We consider the problem of predicting perturbation effects via causal models. In many applications, it is a priori unknown which mechanisms of a system are modified by an external perturbation, even though the features of the perturbation are available. For example, in genomics, some properties of a drug may be known, but not their causal effects on the regulatory pathways of cells. We propose a generative intervention model (GIM) that learns to map these perturbation features to distributions over atomic interventions in a jointly-estimated causal model. Contrary to prior approaches, this enables us to predict the distribution shifts of unseen perturbation features while gaining insights about their mechanistic effects in the underlying data-generating process. On synthetic data and scRNA-seq drug perturbation data, GIMs achieve robust out-of-distribution predictions on par with unstructured approaches, while effectively inferring the underlying perturbation mechanisms, often better than other causal inference methods.
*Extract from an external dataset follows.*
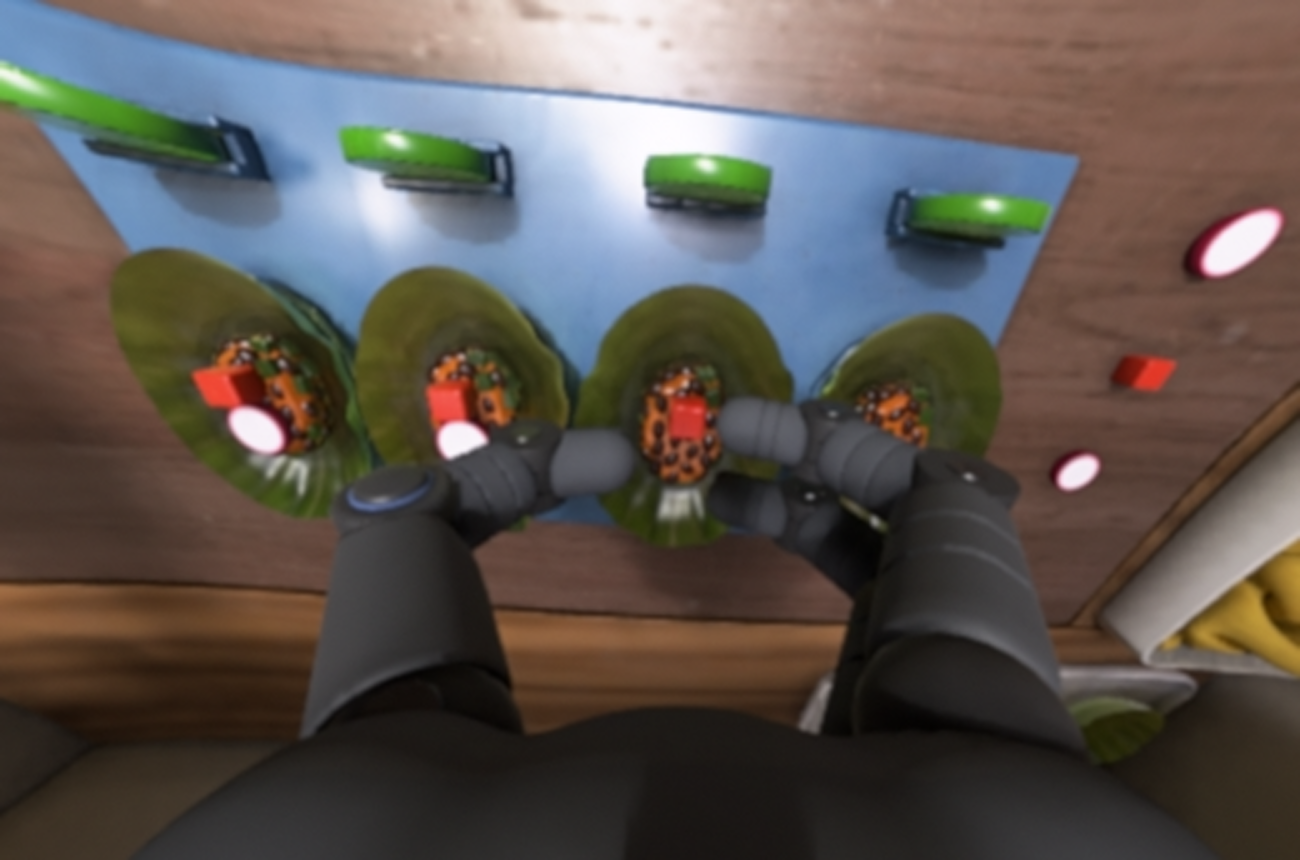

翻译：我们研究通过因果模型预测扰动效应的问题。在许多应用中，尽管可获得扰动的特征，但系统哪些机制会受到外部扰动影响是事先未知的。例如在基因组学中，药物的某些特性可能已知，但其对细胞调控通路的因果效应尚不明确。我们提出一种生成式干预模型（GIM），该模型学习将这些扰动特征映射到联合估计的因果模型中原子干预的分布上。与先前方法不同，这使得我们能够预测未见扰动特征的分布偏移，同时深入理解其在底层数据生成过程中的机制效应。在合成数据和scRNA-seq药物扰动数据上的实验表明，GIM在分布外预测方面达到了与非结构化方法相当的稳健性能，同时能有效推断底层扰动机制，其表现通常优于其他因果推断方法。